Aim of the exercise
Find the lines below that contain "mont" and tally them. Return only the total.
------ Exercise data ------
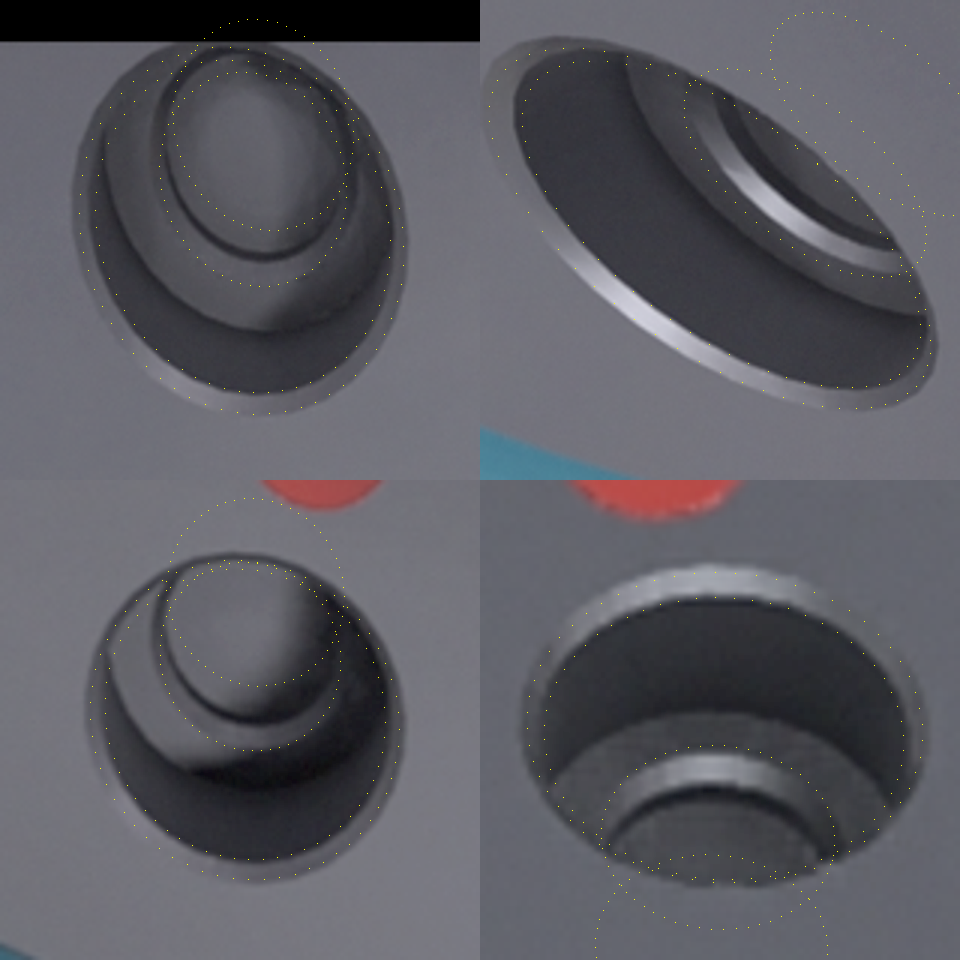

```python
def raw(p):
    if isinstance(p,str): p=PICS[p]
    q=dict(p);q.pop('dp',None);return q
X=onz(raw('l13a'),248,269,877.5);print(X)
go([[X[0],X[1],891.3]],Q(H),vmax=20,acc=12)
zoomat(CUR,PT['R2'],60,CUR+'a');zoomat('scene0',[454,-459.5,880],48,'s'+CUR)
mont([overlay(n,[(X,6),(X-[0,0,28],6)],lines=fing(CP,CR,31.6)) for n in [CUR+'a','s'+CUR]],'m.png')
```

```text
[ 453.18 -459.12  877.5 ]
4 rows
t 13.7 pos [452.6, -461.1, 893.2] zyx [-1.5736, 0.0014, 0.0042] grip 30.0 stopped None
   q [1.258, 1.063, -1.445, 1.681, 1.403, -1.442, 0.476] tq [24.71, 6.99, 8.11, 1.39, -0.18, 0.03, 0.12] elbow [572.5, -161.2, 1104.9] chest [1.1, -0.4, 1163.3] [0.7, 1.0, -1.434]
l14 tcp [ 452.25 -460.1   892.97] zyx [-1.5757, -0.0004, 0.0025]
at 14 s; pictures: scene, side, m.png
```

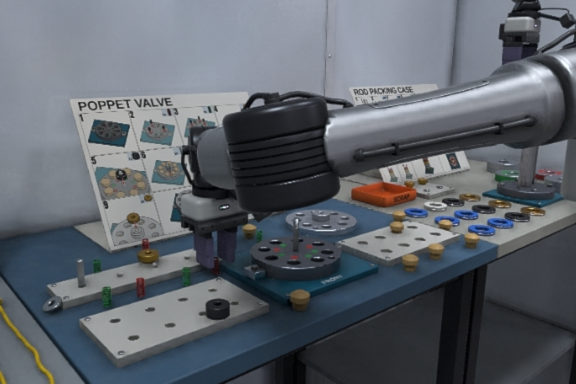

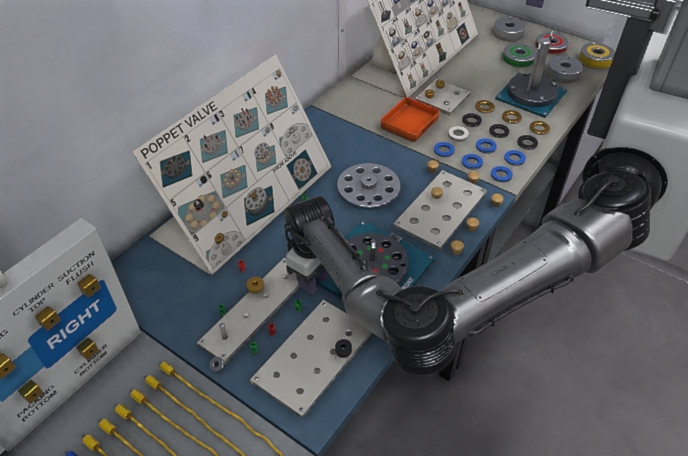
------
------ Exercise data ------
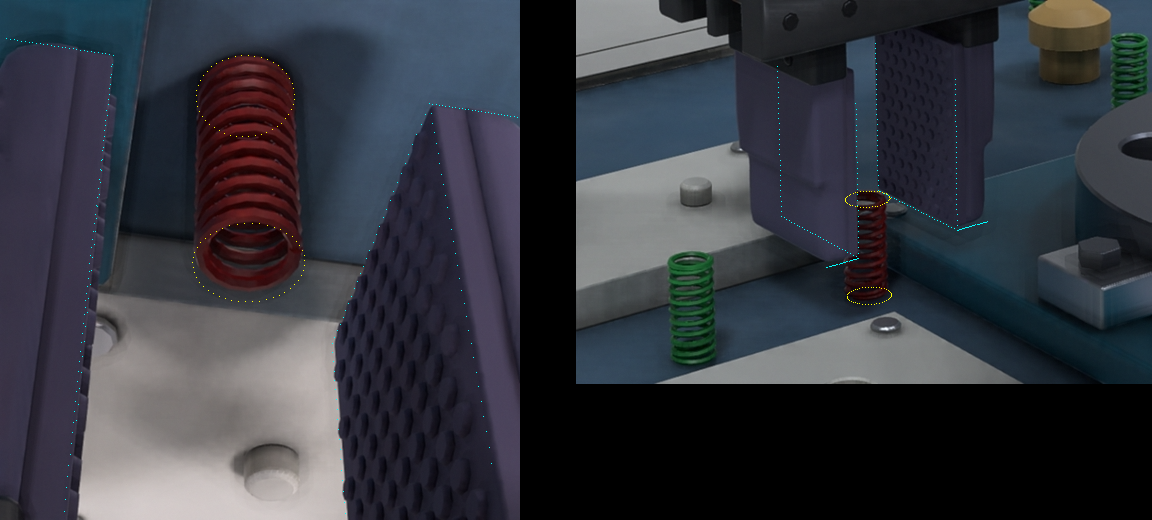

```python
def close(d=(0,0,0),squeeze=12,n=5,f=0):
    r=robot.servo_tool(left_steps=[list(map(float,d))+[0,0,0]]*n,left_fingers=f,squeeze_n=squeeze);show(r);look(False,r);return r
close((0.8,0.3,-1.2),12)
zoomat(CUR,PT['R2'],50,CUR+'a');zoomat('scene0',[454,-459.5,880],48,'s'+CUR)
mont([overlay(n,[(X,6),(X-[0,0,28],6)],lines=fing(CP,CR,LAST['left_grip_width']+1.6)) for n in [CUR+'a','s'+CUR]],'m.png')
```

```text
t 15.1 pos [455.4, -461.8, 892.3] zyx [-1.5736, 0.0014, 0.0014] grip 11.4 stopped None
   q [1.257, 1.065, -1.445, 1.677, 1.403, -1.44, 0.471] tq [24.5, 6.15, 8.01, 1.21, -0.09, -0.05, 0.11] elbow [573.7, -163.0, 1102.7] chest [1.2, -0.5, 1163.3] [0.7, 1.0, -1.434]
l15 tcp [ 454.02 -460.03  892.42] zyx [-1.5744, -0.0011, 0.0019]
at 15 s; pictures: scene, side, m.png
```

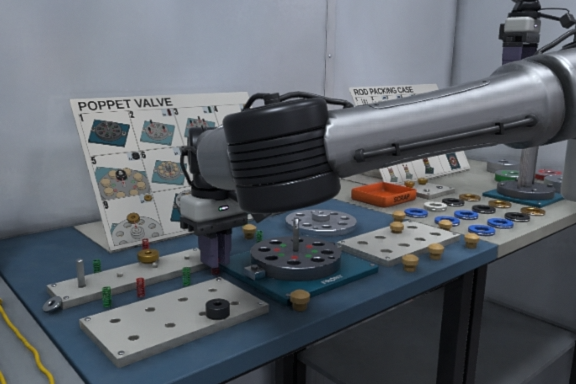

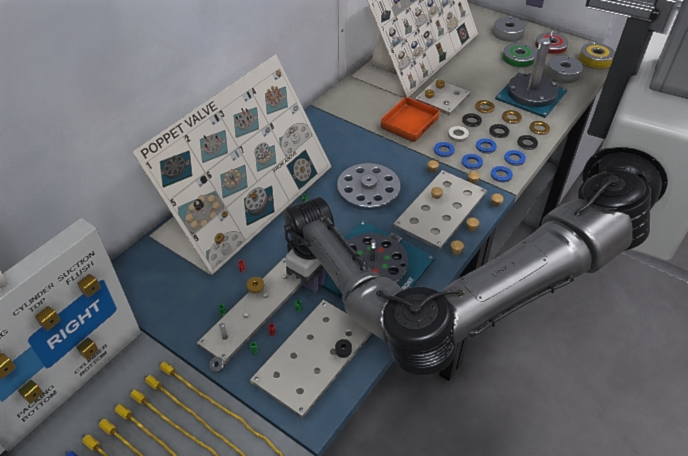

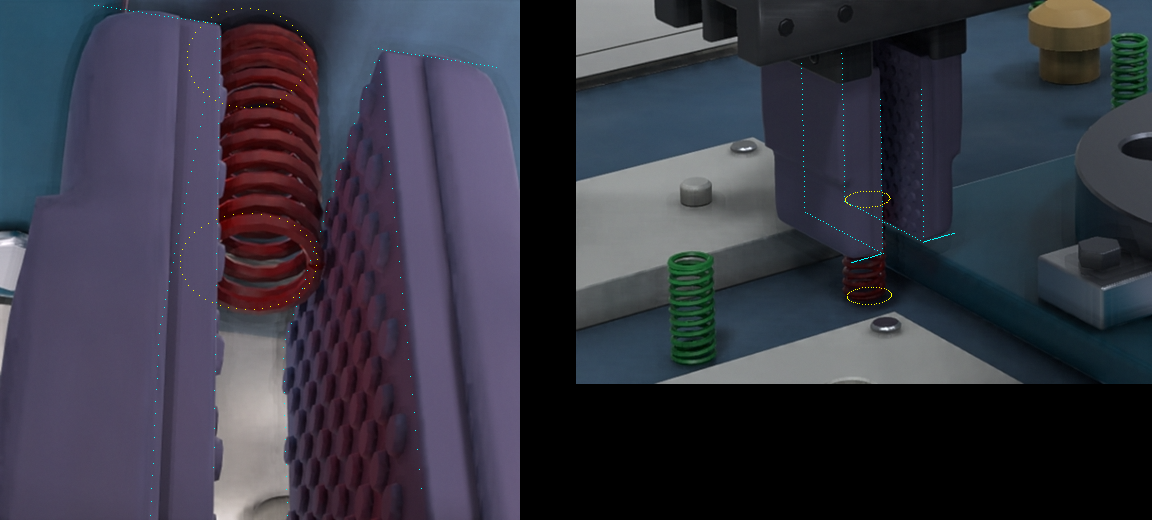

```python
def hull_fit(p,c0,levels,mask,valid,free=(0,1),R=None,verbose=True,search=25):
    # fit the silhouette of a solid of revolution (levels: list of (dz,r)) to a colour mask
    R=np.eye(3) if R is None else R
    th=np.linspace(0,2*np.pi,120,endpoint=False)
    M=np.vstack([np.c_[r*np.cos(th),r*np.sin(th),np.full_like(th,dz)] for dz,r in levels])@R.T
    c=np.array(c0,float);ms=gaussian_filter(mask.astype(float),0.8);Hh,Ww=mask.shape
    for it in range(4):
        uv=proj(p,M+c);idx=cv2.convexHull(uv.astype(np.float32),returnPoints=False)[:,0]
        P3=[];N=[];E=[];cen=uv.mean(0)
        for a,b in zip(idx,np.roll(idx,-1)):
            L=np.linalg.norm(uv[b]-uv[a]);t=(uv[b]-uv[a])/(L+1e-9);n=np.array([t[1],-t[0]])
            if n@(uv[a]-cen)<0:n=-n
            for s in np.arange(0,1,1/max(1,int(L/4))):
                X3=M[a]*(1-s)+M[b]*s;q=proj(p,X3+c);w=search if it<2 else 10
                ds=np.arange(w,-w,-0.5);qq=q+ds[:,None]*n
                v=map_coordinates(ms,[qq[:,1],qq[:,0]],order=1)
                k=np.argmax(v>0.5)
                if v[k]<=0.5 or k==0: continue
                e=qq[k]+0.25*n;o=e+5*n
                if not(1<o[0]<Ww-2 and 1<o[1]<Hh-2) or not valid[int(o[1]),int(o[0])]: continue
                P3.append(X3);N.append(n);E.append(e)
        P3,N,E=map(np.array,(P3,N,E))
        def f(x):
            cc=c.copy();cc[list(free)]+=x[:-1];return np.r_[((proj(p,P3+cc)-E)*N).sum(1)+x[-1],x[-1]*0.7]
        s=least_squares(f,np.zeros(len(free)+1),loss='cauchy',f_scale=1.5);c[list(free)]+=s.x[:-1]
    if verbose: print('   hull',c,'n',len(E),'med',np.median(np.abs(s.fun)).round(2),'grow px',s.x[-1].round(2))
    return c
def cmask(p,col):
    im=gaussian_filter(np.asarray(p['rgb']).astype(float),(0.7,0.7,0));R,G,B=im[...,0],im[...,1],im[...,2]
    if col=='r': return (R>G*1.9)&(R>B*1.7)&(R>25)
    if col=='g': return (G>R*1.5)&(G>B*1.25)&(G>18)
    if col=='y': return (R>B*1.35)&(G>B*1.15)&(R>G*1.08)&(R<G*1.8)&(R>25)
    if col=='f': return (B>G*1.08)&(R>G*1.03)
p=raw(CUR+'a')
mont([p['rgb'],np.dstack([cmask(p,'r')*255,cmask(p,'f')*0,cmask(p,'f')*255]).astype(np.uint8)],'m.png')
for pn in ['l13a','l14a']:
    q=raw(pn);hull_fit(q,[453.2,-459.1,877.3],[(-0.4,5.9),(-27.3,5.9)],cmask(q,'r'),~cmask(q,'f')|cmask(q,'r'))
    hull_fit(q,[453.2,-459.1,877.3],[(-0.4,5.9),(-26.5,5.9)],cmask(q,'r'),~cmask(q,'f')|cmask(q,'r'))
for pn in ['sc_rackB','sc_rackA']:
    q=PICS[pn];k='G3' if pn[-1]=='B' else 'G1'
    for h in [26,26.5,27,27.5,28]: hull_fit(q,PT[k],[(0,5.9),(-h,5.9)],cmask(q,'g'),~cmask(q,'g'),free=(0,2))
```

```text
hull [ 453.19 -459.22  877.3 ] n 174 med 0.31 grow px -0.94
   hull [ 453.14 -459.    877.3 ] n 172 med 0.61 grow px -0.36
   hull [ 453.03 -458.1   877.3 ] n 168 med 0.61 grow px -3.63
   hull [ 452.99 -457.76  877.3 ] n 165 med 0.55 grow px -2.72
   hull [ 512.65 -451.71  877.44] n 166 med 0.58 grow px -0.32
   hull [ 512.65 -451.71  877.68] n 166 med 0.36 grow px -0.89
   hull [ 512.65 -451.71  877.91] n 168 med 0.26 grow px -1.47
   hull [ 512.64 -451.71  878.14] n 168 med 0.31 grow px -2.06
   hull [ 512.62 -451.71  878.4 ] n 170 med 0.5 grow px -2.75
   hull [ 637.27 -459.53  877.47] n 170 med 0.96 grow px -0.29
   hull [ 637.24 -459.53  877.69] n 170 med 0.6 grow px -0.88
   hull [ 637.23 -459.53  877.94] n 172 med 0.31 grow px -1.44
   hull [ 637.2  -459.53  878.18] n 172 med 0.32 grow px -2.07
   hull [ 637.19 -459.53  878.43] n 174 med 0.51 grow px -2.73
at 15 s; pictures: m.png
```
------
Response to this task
3